Разумеется, здесь Гамлет не будет увещевать Гертруду (вновь приглашенную из БДТ «царственную» Марину Игнатову) «обернуть глаза зрачками в душу»: «пятна черноты» и так вышли наружу, залили собой все пространство Датского государства. Желание Гертруды уничтожить собственного сына сомнений не вызывает. Слабый, болезненно-тщедушный, со своим инфантильным дружком Горацио (Андрей Матюков) в наушниках, пьющий и впадающий в истерику по каждому поводу, этот Гамлет и впрямь неприятен. Он — плоть от плоти нынешней цивилизации. Любил ли он Офелию (ее играет Янина Лакоба, номинированная в этом году на «Маску» за роль блаженной Ксении) уже не важно — важно, что разочарованный и болезненный, он сразу предлагает ей идти в монастырь и не плодить несчастных. Несколько коротких «новодрамовских» реплик дополняют депрессивный образ.
Один из самых впечатляющих моментов спектакля — сцена «Мышеловки». Горацио сначала запирает все двери в роскошном партере Александринки, а затем садится в первом ряду — «наблюдать». Но за поджарым, спортивного вида, циничным прагматиком Клавдием (Андрей Шимко) и наблюдать не надо: он ломается сразу, начинает визжать и бегать по залу, дергая запертые двери и ища выход.
История царственной датской династии, уничтожившей саму себя, переброшенная в зрительный зал, откровенно апеллирует к сегодняшнему дню. «Мышеловка», как ее трактует Фокин, не столько психологическая ловушка для Клавдия (психологии, тонких и скрытых мотивов в этом спектакле не сыскать), сколько общая ситуация пьесы, где в мышеловке оказываются все — и палачи, и жертвы. Изнанкой этого мира-театра оказывается тотальное самоуничтожение: прошлое настигает и мстит настоящему, настоящее уничтожает будущее. В финале на вершину амфитеатра поднимается Фортинбрас, инфант-вырожденец. Дальнейшее — молчание.

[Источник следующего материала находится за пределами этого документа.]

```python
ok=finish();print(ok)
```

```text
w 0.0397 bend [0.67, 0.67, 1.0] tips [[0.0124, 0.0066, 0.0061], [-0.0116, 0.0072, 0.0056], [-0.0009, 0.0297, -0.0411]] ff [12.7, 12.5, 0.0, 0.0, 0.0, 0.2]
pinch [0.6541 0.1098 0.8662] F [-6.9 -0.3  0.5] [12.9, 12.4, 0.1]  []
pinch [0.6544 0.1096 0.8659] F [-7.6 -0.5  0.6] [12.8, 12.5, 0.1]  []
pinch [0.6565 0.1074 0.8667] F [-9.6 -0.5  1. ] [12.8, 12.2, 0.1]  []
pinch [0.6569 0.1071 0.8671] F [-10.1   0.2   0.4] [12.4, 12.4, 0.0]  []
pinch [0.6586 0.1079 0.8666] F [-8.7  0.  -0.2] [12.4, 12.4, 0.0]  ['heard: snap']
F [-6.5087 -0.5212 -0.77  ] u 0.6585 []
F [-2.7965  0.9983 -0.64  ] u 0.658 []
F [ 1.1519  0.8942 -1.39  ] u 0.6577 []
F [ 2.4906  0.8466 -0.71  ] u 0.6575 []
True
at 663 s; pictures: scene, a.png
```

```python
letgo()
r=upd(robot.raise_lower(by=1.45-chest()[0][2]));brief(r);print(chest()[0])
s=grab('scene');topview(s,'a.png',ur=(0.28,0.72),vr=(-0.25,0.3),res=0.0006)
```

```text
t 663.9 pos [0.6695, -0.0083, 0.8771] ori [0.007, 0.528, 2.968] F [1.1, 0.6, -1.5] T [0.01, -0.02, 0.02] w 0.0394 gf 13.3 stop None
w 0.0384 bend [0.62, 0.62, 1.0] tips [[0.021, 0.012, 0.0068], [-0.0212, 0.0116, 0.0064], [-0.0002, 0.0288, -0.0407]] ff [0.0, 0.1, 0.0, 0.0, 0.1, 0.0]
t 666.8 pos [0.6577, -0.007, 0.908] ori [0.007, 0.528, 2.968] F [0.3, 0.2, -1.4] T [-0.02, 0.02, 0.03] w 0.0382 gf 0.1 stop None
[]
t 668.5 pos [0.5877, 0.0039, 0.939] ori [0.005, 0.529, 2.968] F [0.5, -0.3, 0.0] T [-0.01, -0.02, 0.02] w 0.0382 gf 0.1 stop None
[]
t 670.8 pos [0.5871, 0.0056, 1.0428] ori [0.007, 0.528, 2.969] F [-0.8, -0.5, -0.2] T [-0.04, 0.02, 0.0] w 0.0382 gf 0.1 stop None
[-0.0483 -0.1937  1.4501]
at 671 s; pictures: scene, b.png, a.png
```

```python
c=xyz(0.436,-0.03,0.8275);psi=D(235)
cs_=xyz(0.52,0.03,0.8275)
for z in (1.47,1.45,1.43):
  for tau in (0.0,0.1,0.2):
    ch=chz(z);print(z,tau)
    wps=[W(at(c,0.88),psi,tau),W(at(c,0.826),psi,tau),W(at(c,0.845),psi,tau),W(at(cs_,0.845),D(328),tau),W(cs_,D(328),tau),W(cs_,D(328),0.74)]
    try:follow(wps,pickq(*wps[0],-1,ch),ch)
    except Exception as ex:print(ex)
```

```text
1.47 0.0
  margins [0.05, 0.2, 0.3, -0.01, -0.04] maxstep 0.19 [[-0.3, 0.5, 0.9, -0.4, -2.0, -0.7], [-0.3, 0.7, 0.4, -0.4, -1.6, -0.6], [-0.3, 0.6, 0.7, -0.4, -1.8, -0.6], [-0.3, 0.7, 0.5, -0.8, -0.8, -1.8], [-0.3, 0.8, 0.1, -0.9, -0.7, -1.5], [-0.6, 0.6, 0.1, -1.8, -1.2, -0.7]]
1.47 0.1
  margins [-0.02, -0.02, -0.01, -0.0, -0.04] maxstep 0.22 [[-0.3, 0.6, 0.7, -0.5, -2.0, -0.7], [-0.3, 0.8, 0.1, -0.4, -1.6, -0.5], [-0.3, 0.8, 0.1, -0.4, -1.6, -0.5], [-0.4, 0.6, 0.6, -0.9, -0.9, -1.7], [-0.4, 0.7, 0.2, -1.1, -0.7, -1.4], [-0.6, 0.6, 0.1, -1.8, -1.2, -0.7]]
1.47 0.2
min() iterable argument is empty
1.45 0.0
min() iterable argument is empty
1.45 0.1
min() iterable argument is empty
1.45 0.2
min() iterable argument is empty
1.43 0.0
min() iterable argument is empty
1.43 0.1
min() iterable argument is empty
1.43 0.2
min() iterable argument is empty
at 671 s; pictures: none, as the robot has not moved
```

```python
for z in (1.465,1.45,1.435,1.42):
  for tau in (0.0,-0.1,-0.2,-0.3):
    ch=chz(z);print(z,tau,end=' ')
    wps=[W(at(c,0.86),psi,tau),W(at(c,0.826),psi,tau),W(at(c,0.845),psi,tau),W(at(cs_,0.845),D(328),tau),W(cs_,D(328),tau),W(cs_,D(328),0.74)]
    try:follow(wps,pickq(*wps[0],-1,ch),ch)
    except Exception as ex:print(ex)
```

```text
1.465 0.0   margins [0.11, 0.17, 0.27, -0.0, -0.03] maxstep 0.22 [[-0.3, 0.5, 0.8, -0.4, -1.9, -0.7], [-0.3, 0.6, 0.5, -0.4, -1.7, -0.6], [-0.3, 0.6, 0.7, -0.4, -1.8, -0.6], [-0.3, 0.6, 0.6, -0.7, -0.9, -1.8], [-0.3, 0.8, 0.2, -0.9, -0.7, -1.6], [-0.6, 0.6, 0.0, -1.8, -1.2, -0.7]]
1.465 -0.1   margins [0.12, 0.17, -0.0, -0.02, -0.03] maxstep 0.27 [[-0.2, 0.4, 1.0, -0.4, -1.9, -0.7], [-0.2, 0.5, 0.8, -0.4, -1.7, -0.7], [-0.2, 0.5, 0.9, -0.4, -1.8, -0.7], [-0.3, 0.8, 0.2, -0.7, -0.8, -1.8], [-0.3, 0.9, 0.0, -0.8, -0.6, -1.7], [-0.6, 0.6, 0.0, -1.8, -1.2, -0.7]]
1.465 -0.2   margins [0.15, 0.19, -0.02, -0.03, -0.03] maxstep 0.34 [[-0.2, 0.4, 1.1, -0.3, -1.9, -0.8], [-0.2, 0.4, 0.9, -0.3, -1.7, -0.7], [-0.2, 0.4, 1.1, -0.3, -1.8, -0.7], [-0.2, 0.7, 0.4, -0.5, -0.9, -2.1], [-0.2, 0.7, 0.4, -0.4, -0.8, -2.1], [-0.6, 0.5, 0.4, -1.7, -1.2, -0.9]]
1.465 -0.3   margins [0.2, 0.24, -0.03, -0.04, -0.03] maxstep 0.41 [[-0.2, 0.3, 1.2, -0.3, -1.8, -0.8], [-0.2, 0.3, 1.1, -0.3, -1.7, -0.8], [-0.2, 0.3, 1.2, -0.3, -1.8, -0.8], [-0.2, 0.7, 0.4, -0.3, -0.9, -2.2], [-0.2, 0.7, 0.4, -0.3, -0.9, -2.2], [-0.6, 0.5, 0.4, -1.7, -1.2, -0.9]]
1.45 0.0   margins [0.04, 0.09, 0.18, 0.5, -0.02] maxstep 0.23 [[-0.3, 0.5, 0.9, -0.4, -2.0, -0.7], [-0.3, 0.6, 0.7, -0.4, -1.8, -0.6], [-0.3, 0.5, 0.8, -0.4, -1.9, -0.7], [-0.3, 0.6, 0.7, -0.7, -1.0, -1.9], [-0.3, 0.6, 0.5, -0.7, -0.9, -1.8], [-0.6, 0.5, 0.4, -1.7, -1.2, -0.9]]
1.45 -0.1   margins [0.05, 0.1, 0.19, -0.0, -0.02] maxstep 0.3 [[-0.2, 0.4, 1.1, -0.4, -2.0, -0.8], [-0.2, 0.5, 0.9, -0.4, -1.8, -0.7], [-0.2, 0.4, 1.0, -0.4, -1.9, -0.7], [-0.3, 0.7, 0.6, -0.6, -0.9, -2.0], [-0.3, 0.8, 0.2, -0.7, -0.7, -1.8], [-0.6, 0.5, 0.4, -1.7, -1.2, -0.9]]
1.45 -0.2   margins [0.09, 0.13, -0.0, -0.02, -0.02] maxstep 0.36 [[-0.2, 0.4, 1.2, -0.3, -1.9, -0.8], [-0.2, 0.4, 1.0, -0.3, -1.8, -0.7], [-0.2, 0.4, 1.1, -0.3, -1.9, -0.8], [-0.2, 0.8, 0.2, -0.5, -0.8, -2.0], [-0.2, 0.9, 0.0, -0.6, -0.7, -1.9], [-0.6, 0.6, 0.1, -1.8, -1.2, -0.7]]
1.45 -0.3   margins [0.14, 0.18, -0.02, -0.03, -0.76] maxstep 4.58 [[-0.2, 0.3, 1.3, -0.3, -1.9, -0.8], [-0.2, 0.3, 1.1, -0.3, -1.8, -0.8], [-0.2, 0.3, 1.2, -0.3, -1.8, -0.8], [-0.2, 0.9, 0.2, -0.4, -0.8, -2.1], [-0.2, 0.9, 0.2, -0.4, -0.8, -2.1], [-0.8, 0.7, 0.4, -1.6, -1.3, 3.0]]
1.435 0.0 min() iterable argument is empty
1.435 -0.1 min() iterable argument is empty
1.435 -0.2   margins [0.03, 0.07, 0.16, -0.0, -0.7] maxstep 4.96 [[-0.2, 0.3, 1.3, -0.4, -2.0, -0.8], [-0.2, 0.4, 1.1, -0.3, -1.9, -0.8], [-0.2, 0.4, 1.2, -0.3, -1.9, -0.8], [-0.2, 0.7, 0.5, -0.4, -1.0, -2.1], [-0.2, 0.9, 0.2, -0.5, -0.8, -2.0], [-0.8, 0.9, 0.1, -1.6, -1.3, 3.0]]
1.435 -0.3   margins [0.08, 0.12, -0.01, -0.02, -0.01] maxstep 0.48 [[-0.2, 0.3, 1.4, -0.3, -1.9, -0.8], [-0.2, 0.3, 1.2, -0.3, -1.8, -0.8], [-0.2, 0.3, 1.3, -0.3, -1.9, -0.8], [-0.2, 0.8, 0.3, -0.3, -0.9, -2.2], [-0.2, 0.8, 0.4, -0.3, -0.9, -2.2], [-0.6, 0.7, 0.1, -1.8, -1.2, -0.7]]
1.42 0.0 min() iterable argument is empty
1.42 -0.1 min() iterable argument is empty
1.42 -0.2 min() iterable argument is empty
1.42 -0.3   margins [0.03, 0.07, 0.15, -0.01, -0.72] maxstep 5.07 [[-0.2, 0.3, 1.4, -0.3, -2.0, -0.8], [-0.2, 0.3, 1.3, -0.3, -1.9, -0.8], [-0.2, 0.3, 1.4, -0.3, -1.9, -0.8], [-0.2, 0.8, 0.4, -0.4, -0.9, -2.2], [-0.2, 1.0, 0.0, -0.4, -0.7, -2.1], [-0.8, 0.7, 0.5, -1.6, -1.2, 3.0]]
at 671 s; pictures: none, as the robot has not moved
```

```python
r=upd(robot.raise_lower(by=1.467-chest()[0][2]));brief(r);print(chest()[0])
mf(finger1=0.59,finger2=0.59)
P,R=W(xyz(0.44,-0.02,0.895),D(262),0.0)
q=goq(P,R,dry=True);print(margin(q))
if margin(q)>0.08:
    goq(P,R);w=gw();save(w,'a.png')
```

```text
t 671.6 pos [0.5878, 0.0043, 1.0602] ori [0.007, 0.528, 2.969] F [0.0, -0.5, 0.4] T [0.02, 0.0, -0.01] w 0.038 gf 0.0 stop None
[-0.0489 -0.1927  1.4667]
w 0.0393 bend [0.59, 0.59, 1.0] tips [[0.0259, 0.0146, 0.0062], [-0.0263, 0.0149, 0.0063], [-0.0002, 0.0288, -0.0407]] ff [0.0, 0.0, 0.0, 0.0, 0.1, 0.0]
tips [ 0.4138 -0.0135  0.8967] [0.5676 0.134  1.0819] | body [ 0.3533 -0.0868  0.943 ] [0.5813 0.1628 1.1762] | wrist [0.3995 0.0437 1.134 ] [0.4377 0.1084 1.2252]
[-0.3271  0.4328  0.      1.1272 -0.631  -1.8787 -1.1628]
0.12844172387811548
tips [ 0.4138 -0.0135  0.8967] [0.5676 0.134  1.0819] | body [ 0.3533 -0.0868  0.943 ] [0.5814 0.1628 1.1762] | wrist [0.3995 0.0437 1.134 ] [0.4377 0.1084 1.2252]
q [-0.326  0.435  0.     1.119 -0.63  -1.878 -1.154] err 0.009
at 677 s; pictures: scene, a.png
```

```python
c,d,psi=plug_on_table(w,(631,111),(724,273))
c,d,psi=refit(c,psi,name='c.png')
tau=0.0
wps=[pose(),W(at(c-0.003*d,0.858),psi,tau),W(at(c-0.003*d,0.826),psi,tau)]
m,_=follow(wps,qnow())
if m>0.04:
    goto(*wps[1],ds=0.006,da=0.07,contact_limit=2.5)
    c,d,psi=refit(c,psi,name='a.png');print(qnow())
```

Есть много еще неясного в спектакле. Например, почему среди черного стильного лоска нынешних государственных церемоний в спектакль вдруг врываются исторические костюмы, средневековые платья. Быть может, это знак смешения всех времен, спрессованных в последнем дне? Рациональная логика спектакля пока не присвоена актерским «нутром». Труднее всего приходится Дмитрию Лысенкову, который разнообразно освоился в физиологии роли, но не открыл в себе ее «психологии», не обжегся ею. Оттого весь концепт, явный и убедительный, пока не работает на том уровне, где только и может работать театр: когда посреди логики вы вдруг встречаетесь с нежданным парадоксом, который обжигает вас своей силой и истиной.